«Negli ultimi tre anni e mezzo il governo ha lavorato a ridisegnare lo scenario dei beni culturali; nonostante le ristrettezze di bilancio, ora l'Italia deve investire in cultura». Per il ministro per i beni e le attività culturali, Giuliano Urbani, la cultura deve essere il principale investimento per il paese. Nonostante i tagli al settore, il ministro si dice ottimista, perché anche se sono diminuite le risorse finanziarie, sono stati invece creati strumenti legislativi capaci di attivare i privati e orientare l'offerta culturale. Intervenendo all'apertura dell'anno accademico 2004-2005 dell'università degli studi di Trieste, Urbani ha sottolineato l'importanza del codice per i beni culturali e paesaggistici, che introduce innovazioni strutturali che potenziano il ruolo degli enti locali, permette di fare rete fra i diversi livelli di governo e apre ai privati la gestione delle fondazioni a cui è affidata la valorizzazione di musei, siti archeologici, mostre e spettacoli; inoltre, del decreto legge dello scorso gennaio che prevede l'innalzamento dal 3 al 5 della quota destinata ai beni culturali dagli investimenti infrastrutturali collegati alla legge obiettivo a disposizione di ARCUS società per lo sviluppo di arte cultura e spettacolo . Il ministro ha annunciato, per questa settimana, la prima riunione di un gruppo di ricerca coordinato dall'università La Sapienza di Roma e dalla Bocconi di Milano per la redazione di un libro bianco sulle potenzialità dell'offerta culturale dell'Italia , da consegnare al parlamento e al capo dello stato. «Nella globalizzazione contano i marchi paese», ha sottolineato il ministro Urbani, «l'offerta culturale caratterizza anche la cultura che sottende l'intero stile di produzione, il brand Italia, il lavoro degli italiani». Ma oltre all'export e a tutto ciò che va sotto la voce made in Italy, si dovrà in primo luogo calamitare il turismo, che ha privilegiato troppo la valorizzazione di spiagge, montagne e bellezze naturali. «Il turismo italiano», ha detto Urbani, «genera il 12 del prodotto interno lordo, in una situazione di sottoutilizzo.

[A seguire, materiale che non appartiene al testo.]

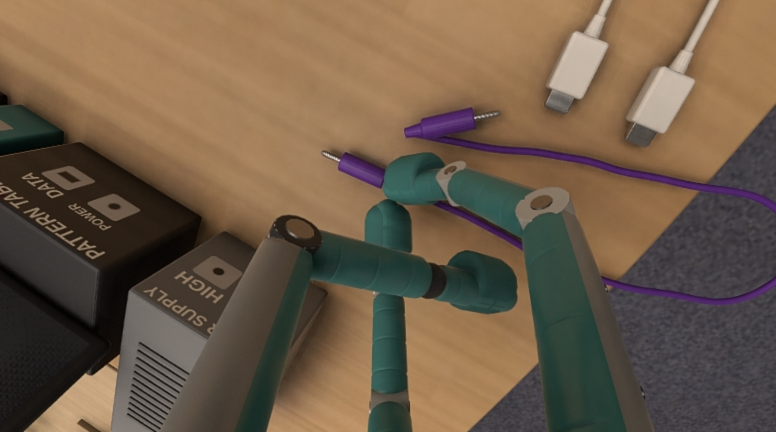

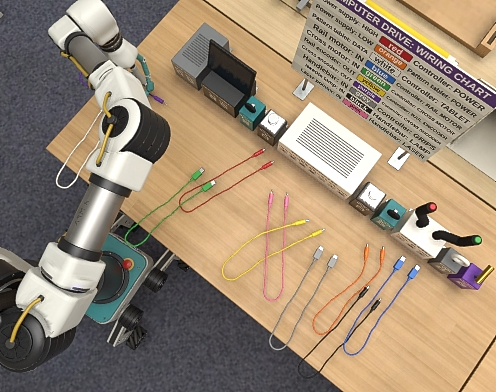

Basti pensare che alcune regioni, dove il clima è ottimale, hanno una stagione di soli 50 giorni l'anno. È una percentuale che si può raddoppiare attraverso un'offerta combinata turistico-culturale. Nessun altro settore produttivo può fare un salto di tale grandezza e promuovere assorbimento del lavoro. È l'unico comparto che prospetta una moltiplicazione delle risorse».
CODICE URBANI: Beni culturali vera risorsa per il turismo
Il governo italiano ha lavorato per ridisegnare lo scenario dei beni culturali negli ultimi tre anni e mezzo. Nonostante le ristrettezze di bilancio, il ministro per i beni e le attività culturali, Giuliano Urbani, sostiene che la cultura deve essere il principale investimento per il paese. Il ministro ha annunciato la creazione di un gruppo di ricerca per redigere un libro bianco sulle potenzialità dell'offerta culturale dell'Italia. Urbani ha sottolineato l'importanza del turismo culturale, che potrebbe generare il 24% del prodotto interno lordo, aumentando la stagione di soli 100 giorni all'anno.